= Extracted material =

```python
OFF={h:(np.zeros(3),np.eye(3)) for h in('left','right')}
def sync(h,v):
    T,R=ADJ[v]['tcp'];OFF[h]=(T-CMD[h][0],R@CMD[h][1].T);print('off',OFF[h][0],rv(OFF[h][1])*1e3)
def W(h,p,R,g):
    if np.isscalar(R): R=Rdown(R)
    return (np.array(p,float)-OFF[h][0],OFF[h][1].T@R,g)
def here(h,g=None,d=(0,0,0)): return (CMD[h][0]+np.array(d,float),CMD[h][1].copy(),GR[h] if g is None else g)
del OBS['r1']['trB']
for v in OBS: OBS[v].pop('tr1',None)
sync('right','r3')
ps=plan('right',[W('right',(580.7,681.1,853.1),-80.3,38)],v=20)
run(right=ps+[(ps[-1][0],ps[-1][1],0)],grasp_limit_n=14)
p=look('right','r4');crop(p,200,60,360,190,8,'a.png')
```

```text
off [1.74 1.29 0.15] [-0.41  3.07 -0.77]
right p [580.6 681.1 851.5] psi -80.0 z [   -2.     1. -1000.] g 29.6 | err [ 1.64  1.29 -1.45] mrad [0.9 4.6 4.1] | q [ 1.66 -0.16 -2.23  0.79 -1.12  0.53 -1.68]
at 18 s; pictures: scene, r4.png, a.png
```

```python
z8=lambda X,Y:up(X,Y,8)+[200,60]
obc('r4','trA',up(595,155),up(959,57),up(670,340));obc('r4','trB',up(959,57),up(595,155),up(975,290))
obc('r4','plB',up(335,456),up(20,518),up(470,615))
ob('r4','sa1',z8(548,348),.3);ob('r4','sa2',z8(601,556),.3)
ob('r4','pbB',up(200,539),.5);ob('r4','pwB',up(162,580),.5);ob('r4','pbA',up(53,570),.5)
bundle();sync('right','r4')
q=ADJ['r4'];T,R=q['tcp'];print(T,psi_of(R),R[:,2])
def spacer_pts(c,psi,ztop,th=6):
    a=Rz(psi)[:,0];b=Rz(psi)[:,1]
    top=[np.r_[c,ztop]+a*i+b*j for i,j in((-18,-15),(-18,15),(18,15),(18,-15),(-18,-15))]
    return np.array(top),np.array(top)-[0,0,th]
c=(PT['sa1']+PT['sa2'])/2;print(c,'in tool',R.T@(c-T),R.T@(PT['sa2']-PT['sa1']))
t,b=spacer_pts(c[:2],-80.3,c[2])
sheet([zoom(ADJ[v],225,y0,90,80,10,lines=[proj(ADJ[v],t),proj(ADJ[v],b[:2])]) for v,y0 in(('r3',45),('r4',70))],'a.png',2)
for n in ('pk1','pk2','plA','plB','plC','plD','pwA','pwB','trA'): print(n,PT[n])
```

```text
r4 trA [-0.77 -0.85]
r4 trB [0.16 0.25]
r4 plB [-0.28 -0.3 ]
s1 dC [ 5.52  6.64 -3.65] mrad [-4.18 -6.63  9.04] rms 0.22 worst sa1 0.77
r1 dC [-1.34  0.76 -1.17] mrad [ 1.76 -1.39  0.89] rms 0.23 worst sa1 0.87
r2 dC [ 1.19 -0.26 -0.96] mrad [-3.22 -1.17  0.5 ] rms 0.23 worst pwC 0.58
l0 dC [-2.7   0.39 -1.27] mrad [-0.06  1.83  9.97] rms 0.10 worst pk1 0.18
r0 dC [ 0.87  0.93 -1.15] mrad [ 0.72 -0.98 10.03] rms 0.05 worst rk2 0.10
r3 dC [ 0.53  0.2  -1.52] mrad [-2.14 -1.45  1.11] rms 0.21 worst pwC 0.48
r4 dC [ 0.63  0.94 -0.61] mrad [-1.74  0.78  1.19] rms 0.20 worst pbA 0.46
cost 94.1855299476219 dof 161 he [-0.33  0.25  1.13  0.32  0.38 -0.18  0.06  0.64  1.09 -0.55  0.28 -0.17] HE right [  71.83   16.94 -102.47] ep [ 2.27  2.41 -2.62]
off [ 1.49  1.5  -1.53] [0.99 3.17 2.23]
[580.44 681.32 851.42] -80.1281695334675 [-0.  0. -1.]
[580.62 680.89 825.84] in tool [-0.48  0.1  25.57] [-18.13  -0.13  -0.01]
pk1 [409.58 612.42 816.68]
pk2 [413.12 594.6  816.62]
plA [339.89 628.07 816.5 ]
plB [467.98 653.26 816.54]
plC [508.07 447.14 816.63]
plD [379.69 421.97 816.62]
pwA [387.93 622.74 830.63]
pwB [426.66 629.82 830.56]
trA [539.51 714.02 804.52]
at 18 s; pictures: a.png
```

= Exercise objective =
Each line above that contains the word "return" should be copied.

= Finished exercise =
    return (np.array(p,float)-OFF[h][0],OFF[h][1].T@R,g)
def here(h,g=None,d=(0,0,0)): return (CMD[h][0]+np.array(d,float),CMD[h][1].copy(),GR[h] if g is None else g)
    return np.array(top),np.array(top)-[0,0,th]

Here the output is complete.